A case report in The Lancet details an 11-month-old girl who developed acute necrotising encephalitis following human herpesvirus 6 infection. The condition was marked by elevated intracranial pressure, seizures, and increased muscle tone. Clinicians noted typical presenting symptoms including fever, altered consciousness, and focal neurological deficits.
Acute necrotising encephalitis is a severe, rapidly progressive brain inflammation often triggered by viral infections. This case underscores the potential neuroinvasive complications of HHV-6, a common virus usually causing mild illness in children. The report emphasizes the need for prompt recognition in infants presenting with encephalopathic signs after febrile illness.
Diagnostic workup for this condition is extensive. Laboratory findings frequently reveal thrombocytopenia and liver dysfunction, as seen here. The patient required intensive management for elevated intracranial pressure and seizure control, reflecting the high acuity of such cases.

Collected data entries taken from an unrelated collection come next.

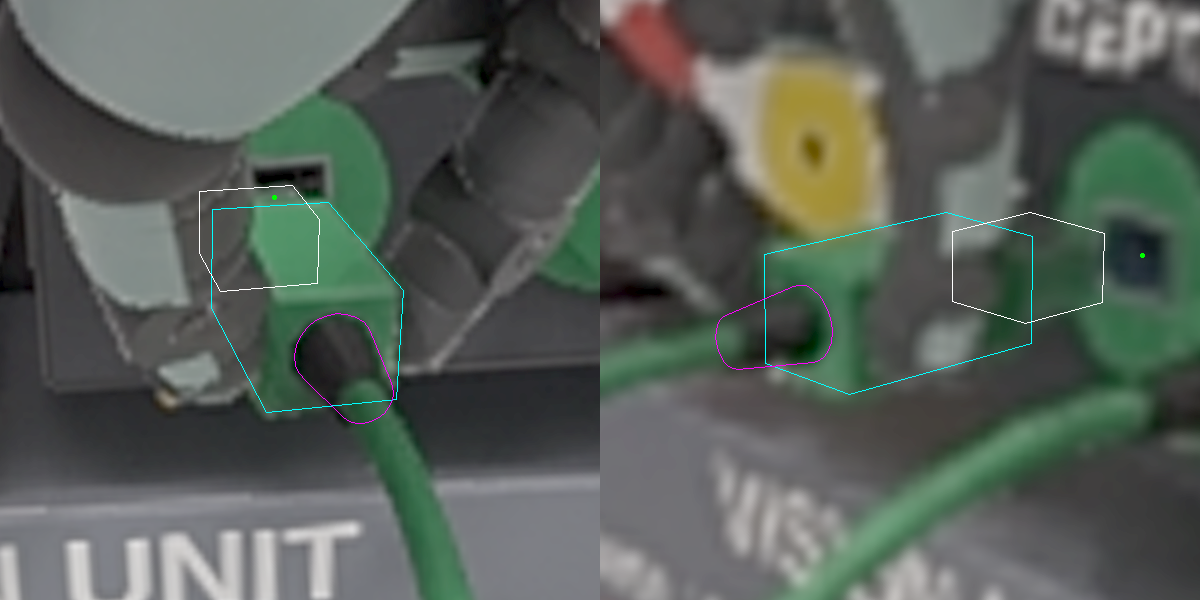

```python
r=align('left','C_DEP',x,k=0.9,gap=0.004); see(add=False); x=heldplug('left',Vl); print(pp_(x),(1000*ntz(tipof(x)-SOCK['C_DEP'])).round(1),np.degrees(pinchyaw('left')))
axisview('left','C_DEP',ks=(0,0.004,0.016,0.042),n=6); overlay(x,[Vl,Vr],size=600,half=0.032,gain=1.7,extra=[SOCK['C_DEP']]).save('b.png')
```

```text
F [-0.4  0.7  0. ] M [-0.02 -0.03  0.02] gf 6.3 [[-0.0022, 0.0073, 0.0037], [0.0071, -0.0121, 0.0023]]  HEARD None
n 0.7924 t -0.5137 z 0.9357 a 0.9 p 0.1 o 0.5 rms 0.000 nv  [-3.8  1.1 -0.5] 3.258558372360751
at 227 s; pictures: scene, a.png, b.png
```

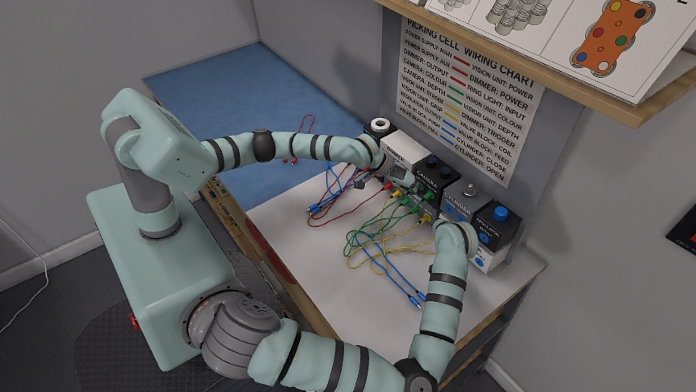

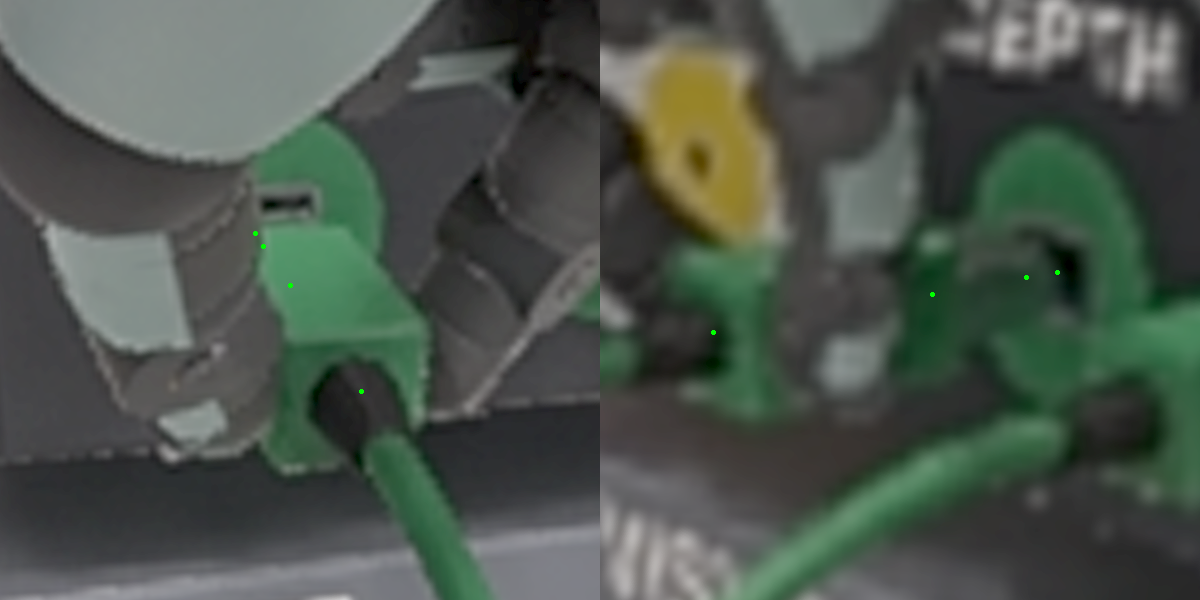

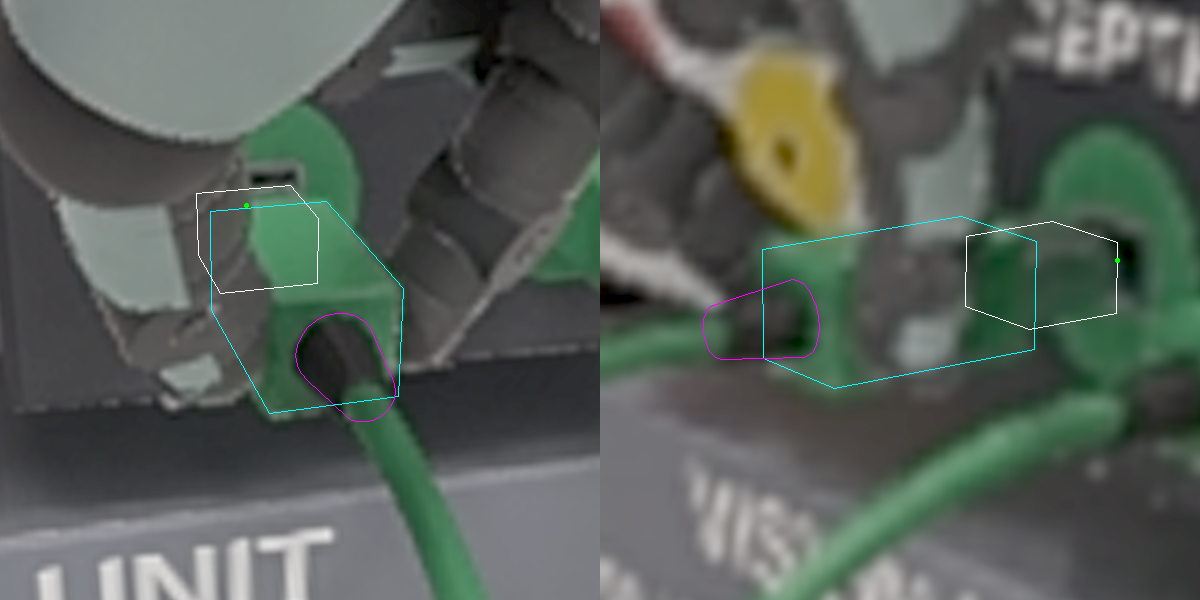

While the patient's long-term outcome was not specified in the report, acute necrotising encephalitis carries significant risk of neurological sequelae or mortality. This case highlights the importance of early viral testing in pediatric encephalitis to guide antiviral therapy and neuroprotective measures.
Expert commentary was not included in the source. The report relies on a single patient observation, limiting generalizability.